A vereadora lembrou que o atendimento da unidade está reduzido pela falta de equipe médica. “O problema já existia, mas depois da pandemia complicou-se ainda mais. Temos médicos no grupo de risco e isso faz com que o déficit seja ainda maior e que o impacto no estoque seja sentido com mais intensidade”, afirma a vereadora Olinda Fiorentin.
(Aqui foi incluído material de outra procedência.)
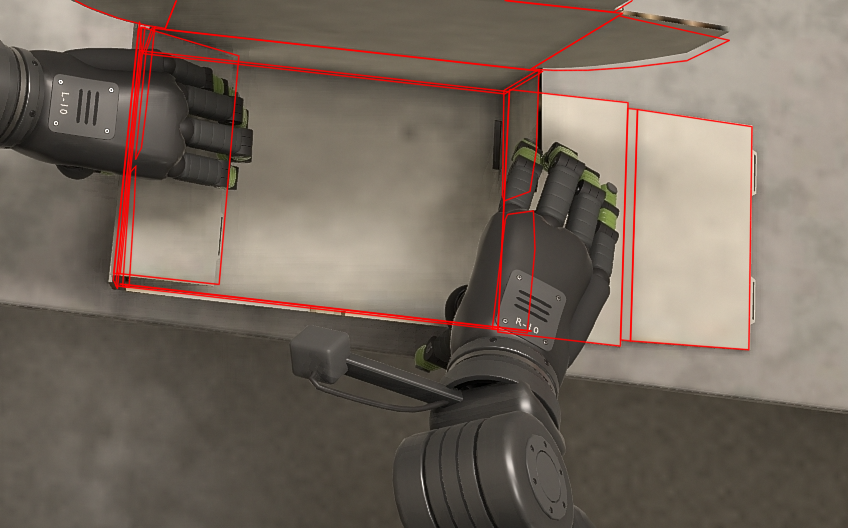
Olinda Fiorentin foi procurada por membros da comunidade e de outras cidades que atuam como multiplicadores na doação de sangue. “Muitas cidades colocam transporte para que seus moradores façam a doação em Toledo, reconhecendo a importância da atitude e também o trabalho dos que mobilizam os amigos e conhecidos para este ato nobre”, acrescenta Olinda. 

O requerimento que foi proposto por Olinda Fiorentin e assinado pelos demais vereadores, pede por uma solução comum entre às cidades que compõem o Consórcio Intermunicipal de Saúde. “A grande intenção do consórcio é resolver os problemas de forma conjunta e com menor impacto financeiro para os municípios, porém temos que nos atentar também em resolver essas fragilidades. Sangue é essencial e decisivo em diversos tratamentos de saúde. Em um tempo de tanta dor e desalento, não podemos pecar em situações simples que podem ser resolvidas com um pouco mais de esforço de cada um dos participantes”, declara.

Olinda espera que a solução definitiva chegue o mais rápido possível. “Temos um lindo e expressivo histórico de arrecadação em Toledo. Isso é fruto de uma equipe empenhada e uma população disposta em fazer sempre o melhor pelo próximo. Não podemos deixar que um trabalho que envolve tanta sensibilização e convencimento seja desarticulado pela falta de profissionais”, declarou Olinda.